Gadi Eisenkot n'est pas un simple politicien qui entre dans l'arène ; il représente ce que l'on pourrait définir comme une « grave défaillance » dans la démocratie israélienne. Cet homme, qui a passé toute sa carrière dans les couloirs du « deep state » sécuritaire, tente désormais d'opérer sa transition vers la vie publique en recourant à une stratégie d'ingénierie des consciences et à un voyage déguisé destiné à masquer sa vérité politique et personnelle. Eisenkot, soutenu par un fort vent arrière de la part des chaînes de gauche, cherche à se peindre en leader d'État, mais un regard plus approfondi révèle un schéma récurrent de rejet identitaire et de mépris envers le public.

La dernière tentative de séduction d'Eisenkot vis-à-vis du parti Shass en est l'illustration flagrante de ce cynisme politique. Il y a peu, des vidéos le montraient attaquant les chefs des partis ultraorthodoxes et les accusant de percevoir des pots-de-vin, et voilà qu'aujourd'hui nous assistons à une tentative de « blanchiment » médiatique orchestré. Les titres de Ynet et des studios de la chaîne 12, qui s'évertuent à expliquer pourquoi une telle alliance serait légitime, voire souhaitable, font partie d'une machine de propagande bien huilée. Eisenkot tente de se déguiser en quelqu'un qui comprend le public traditionnel (massorti), alors que toute sa vie publique, il s'est efforcé de refouler ses racines et de renier son foyer d'origine au profit d'une étreinte chaleureuse de l'ancienne élite israélienne.

Un héritage sécuritaire loin d'être irréprochable

Sur le plan sécuritaire, l'héritage d'Eisenkot est loin d'être la forteresse professionnelle qu'il s'efforce de présenter.
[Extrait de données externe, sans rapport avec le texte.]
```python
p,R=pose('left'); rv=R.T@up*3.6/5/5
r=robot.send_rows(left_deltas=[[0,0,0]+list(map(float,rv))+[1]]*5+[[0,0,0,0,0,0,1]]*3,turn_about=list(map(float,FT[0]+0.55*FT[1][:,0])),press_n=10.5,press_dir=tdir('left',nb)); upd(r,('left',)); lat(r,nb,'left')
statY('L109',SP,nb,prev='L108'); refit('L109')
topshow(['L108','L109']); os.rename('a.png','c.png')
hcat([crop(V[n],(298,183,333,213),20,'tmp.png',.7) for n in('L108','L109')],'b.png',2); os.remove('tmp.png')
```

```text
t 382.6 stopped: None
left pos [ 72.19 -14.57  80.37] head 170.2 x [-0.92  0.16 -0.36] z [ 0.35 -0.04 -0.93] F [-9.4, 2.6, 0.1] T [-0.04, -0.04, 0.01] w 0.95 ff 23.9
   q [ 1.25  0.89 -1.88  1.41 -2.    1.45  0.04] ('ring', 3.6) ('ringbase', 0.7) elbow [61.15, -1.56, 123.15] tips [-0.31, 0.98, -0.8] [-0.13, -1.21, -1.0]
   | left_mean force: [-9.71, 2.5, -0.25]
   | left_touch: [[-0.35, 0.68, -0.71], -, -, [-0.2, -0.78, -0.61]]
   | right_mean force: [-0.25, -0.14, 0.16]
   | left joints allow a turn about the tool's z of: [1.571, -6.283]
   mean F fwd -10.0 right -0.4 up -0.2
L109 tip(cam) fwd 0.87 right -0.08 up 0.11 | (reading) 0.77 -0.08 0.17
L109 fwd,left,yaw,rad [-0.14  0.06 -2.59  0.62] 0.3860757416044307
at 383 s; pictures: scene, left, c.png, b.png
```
En tant que père du plan « Gideon » (Tarshe Gideon), il a promu la conception d'une armée réduite et technologique — une doctrine qui s'est effondrée lors des événements du 7 octobre. L'imprudence intellectuelle à l'égard de la menace des tunnels, qu'il avait jadis qualifiés de non stratégiques, couplée à son abandon du gouvernement en pleine guerre en raison de désaccords sur l'opération à Rafah, témoignent d'un ordre des priorités où l'intérêt politique et l'affrontement avec le Premier ministre Benjamin Netanyahou priment sur la sécurité nationale.

L'heure de démasquer l'homme du « deep state »

En fin de compte, le public israélien doit se demander s'il est prêt à accepter cette ingénierie des consciences. Eisenkot opère sous le bouclier médiatique du « deep state », l'entité qui le protège depuis l'affaire Harpaz jusqu'à aujourd'hui. Lorsqu'il monte à l'antenne pour attaquer grossièrement les journalistes qui osent révéler la vérité sur son parcours, il le fait par peur — la peur que le masque ne se déchire et que le public ne perçoive le fossé insupportable entre l'image d'homme d'État et la réalité politique douteuse qu'il représente.